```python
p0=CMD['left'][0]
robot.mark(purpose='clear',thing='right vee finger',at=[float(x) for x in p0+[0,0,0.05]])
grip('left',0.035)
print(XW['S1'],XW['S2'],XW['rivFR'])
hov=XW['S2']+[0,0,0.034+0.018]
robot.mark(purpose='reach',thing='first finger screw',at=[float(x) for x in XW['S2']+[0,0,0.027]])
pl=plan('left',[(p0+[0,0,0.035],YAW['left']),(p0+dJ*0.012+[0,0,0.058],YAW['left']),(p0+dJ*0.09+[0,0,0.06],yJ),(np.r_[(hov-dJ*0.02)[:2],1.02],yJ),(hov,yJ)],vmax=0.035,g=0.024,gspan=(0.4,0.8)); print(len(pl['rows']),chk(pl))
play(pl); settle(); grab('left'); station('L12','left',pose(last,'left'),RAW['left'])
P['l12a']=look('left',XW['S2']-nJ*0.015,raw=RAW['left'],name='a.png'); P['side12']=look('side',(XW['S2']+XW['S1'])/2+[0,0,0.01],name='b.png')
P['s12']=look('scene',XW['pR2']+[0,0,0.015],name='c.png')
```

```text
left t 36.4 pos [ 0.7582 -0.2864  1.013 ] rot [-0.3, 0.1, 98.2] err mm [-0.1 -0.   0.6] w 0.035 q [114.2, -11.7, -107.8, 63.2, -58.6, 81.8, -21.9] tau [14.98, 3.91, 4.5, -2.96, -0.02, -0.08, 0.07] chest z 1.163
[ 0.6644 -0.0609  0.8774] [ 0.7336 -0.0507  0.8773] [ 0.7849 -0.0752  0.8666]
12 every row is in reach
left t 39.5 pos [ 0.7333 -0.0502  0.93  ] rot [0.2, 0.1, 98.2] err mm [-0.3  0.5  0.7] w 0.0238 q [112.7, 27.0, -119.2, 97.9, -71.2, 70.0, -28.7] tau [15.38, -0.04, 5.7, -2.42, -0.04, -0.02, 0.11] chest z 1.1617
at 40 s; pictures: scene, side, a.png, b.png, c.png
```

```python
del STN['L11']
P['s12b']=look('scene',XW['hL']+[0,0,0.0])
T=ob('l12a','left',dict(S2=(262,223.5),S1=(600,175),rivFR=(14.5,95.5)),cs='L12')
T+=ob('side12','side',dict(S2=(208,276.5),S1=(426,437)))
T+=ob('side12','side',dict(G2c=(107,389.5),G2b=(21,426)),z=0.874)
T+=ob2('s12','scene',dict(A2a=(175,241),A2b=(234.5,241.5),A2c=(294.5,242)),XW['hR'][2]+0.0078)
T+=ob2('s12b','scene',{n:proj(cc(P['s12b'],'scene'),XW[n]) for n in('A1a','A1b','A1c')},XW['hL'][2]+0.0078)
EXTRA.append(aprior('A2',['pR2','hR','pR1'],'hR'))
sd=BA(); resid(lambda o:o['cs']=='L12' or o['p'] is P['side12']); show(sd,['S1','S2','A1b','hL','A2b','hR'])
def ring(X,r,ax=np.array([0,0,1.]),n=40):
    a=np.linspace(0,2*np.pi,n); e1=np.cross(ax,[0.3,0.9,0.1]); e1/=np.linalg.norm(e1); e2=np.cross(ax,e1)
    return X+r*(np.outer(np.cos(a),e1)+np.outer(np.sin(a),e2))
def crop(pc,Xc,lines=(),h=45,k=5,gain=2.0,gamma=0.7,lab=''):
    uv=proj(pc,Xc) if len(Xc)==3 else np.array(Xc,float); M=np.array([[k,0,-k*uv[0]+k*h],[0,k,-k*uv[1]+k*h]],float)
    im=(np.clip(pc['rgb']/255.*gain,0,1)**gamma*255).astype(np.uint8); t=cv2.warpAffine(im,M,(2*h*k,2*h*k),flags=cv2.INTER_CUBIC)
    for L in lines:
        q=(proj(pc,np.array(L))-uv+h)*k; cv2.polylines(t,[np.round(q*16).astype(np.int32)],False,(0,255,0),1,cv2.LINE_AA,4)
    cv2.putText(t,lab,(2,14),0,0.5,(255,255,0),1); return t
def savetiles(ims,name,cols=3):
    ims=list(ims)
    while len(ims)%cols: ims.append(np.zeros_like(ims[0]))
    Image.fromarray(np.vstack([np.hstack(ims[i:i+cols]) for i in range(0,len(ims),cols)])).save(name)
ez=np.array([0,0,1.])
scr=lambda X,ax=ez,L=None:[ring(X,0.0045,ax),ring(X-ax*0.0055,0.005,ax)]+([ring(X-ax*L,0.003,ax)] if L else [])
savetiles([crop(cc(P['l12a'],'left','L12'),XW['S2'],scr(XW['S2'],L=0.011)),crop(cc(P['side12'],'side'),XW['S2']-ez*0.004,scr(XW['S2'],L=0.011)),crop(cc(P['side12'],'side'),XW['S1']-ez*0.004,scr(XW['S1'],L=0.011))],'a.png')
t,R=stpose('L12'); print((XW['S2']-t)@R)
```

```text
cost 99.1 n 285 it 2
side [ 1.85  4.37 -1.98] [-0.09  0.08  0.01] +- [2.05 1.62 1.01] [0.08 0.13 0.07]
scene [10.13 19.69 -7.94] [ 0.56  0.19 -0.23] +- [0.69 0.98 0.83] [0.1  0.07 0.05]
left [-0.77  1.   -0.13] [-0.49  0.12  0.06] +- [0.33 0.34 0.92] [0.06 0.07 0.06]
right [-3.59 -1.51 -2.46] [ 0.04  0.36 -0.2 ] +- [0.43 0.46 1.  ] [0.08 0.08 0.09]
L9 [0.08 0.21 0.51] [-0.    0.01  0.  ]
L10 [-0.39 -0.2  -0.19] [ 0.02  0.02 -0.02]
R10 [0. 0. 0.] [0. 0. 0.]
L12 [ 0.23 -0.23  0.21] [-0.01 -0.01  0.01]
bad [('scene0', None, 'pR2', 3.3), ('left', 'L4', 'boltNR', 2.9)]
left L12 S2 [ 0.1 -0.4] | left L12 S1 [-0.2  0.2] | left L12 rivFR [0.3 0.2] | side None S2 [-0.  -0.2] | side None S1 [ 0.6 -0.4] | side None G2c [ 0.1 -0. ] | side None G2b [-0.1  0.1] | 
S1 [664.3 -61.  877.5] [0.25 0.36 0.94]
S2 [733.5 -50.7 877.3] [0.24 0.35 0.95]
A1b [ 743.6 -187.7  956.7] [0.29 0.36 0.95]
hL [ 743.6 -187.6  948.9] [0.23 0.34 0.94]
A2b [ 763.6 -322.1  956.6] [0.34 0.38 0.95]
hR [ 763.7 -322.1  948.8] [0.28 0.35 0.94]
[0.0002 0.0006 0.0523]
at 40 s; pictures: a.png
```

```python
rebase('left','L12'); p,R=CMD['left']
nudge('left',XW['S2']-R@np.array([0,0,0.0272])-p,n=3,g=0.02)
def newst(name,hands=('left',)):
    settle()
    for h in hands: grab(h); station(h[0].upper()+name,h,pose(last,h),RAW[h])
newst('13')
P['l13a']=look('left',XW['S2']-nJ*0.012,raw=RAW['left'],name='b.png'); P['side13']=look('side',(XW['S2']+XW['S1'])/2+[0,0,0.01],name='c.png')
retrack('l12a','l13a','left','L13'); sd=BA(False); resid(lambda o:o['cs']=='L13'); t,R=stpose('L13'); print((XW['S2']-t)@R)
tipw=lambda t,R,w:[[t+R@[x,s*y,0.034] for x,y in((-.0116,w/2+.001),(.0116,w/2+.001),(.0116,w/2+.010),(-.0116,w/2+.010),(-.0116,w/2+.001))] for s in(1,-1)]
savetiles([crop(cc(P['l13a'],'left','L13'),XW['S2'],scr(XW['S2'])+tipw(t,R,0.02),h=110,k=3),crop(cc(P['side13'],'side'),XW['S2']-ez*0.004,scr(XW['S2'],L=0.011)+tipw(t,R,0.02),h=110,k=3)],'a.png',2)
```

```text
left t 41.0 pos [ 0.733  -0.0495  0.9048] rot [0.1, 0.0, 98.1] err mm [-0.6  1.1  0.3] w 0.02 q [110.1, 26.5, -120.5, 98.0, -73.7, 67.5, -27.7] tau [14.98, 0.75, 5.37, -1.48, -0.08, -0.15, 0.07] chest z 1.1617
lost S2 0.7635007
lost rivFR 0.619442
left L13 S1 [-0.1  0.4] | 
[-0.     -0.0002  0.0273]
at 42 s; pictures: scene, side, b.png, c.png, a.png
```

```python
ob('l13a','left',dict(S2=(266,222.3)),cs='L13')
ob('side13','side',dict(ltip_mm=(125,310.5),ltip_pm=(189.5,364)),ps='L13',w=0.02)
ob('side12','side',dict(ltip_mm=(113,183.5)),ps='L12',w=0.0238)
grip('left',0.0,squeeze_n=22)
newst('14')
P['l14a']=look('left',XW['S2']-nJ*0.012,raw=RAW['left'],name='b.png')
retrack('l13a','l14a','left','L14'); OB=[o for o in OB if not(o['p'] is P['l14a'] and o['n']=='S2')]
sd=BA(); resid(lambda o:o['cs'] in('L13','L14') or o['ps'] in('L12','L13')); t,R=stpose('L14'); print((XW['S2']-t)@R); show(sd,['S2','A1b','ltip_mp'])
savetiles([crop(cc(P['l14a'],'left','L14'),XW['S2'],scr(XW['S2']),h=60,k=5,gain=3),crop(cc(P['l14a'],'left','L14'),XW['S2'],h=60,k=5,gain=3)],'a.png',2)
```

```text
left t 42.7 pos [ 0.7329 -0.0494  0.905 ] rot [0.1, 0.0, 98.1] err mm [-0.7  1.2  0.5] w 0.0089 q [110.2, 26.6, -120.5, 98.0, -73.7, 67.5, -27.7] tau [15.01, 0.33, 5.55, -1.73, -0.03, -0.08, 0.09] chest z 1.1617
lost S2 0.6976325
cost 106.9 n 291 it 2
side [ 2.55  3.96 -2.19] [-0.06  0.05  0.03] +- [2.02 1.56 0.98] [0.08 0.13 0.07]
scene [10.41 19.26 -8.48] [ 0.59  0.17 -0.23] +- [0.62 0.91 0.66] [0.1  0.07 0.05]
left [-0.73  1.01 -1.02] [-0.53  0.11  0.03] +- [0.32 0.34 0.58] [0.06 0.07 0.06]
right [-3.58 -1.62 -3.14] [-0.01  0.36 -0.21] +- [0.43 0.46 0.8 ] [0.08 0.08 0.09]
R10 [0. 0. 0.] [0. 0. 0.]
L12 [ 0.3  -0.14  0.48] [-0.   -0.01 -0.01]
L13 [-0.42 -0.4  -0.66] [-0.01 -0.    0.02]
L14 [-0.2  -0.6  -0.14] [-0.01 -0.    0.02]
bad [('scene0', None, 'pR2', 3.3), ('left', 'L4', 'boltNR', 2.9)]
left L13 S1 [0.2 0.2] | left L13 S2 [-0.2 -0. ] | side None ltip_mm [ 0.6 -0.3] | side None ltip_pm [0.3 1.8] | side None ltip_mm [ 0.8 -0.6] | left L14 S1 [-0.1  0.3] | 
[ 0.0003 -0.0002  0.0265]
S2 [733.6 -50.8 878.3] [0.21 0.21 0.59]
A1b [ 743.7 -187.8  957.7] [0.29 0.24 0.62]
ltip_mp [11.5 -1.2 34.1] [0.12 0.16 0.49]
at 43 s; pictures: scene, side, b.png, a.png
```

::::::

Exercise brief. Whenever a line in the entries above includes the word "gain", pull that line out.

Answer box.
def crop(pc,Xc,lines=(),h=45,k=5,gain=2.0,gamma=0.7,lab=''):
    im=(np.clip(pc['rgb']/255.*gain,0,1)**gamma*255).astype(np.uint8); t=cv2.warpAffine(im,M,(2*h*k,2*h*k),flags=cv2.INTER_CUBIC)
savetiles([crop(cc(P['l14a'],'left','L14'),XW['S2'],scr(XW['S2']),h=60,k=5,gain=3),crop(cc(P['l14a'],'left','L14'),XW['S2'],h=60,k=5,gain=3)],'a.png',2)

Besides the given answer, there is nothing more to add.